主編大概已受不了區區的推三托四,索性彈出個欄名建議:「既然你說不知道以後文章的重點是什麼,那就乾脆叫做『無重點』可好?」

雖然「無重點」聽起來像是發噏風般說話不著邊際,但一看到早主編(即是區區小書系列的主編,也是《亞洲眼》的創刊至終刊主編)為這本小書所排出的目錄,真的連自己也不敢相信,那些年想到什麼就寫什麼的毫無系統文章,竟然能整理出這般的分門別類來,真是衷心要寫個「服」字。

《亞洲眼》於2006年創刊,斯時早慧和區區同是拉曼大學黃昏日文班的同學。她早已是日文通,曾經在出版社當過日文稿翻譯,讀黃昏班是當作溫習功課。而區區則是很徹底的「菜日文」,先前只讀過半年的初級班,與早慧同班時則是中級。

六個月的中級班結束後就無以為繼。日文老師何桑說拉曼大學只開到中級班,如要繼續深造,可選擇去日本進修。原來所謂的黃昏班,只是讓眾多的「菜日文」學點基礎皮毛,但何桑說已足夠去日本觀光血拼點餐問路云云。

即使只有那短短的六個月,早慧和我卻每個星期有兩天可以談談《亞洲眼》以及她兼任總編輯的《光明日報》。因為區區恰在這兩份刊物/日報寫著專欄,所以有時上課也順勢成了趕死線的催稿時刻。

由於欄名為「無重點」,這個業餘文字搬運工便開正戲路,每個月想到啥便寫到啥,而且不到千字,聽起來像是小菜一碟。

據知日日鮮的專欄最易寫。這讓區區想到五六十年代香港那些個個快筆疾書的專業寫稿佬,他們日寫幾千字是等閒事。最著名的快手則是劉以鬯,據聞最高紀錄為一日一萬三千字,而且是為不同報館寫的小說連載。

五六十年代該沒有中文打字機,電腦更不必說,莫說是從無到有的創作,即使只是抄書一萬三千字,抄寫下來也肯定會手指僵硬發痛。

當日答應寫月刊專欄,還以為每月只寫一篇千字不到的短文是簡而易不過的事,因為有三十天的時間去想題材,並且借欄名之便,還可天馬行空自由發揮。

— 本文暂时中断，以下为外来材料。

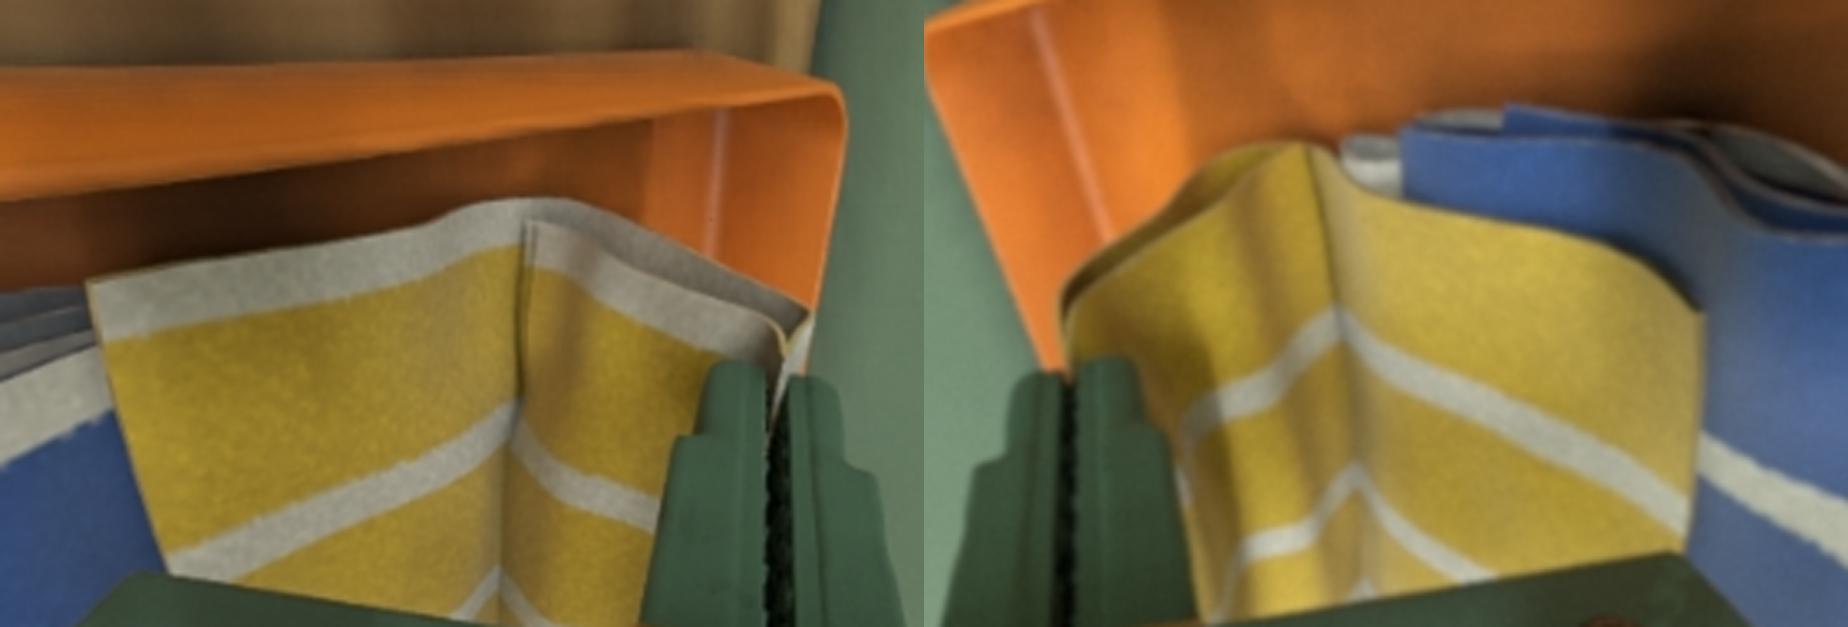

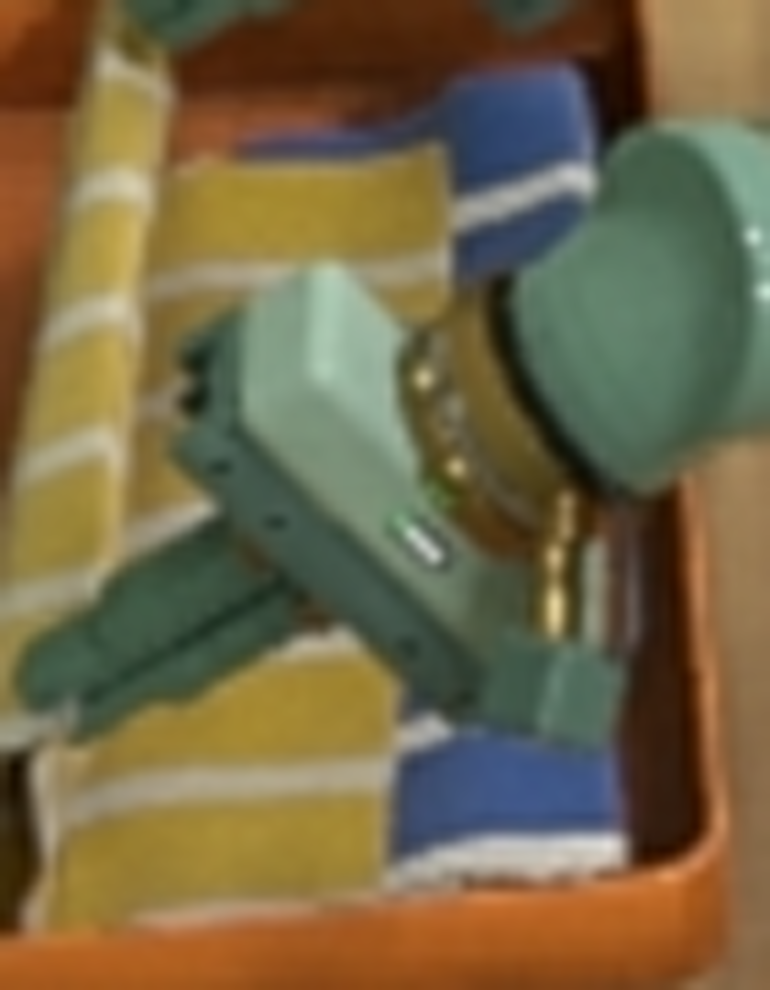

小差爾。

怎知道一開始寫,便立即發現比寫了十多年的每星期一篇的專欄還要難上十倍不止,因為沒有連貫,且受字數限制,彷彿每隔三十天,便得向虛空召喚文字大神垂憐那樣毫無揸拿。

但究竟也前後寫了七年共八十四篇,直到《亞洲眼》執笠為止。如今有幸得以成書,還讓主編將那些年原本主題散漫雜亂,全是趕在每月《亞洲眼》出版死線前所交的急就章整理出四個章節,讓這個一年到晚三天打魚,兩天曬網的文字散工覺得神乎其技。

正因為分出〈說城〉、〈說書〉、〈瑣記〉和〈瑣憶〉四章,也讓區區更為了解自己的興趣所在:原來過往一輩子的時間,多用在懷念斯人斯事和舊園故土,以及曾經看過的那些書。所以《無重點》也幾乎是自己一生的寫照了。

2023年7月29日



內文摘錄:

昨夜,那藍色的夢

昨夜,我又夢見自己一個人回到史超域巷(Stewart Lane)。但我們那一代的人,只管叫那條曾經人口興旺的
狹路作觀音亭後街,因為香火鼎盛的廣福宮就建在路口的前方。已經多少年了,這條我曾經走過了十九年的小道,還有那間居住過幾乎相等年歲的舊屋,已從夢境中消失,就如逐漸淡薄了的回憶,慢慢不再浮現。

但昨夜,那條街,主要是那間門牌六號的既深且長高齡老宅,卻以清晰無比的方式,而且是脫胎換骨的光鮮亮麗,在我緩步經過門前時讓我攝錄了其中光影,從此將會成為記憶的部分,也許經過時間的淘洗後,漸漸也相信事實確是如此,就像很多年前那些夢境一樣。夢做得多,也如謊言般,已分不出哪些是真,哪些才是假。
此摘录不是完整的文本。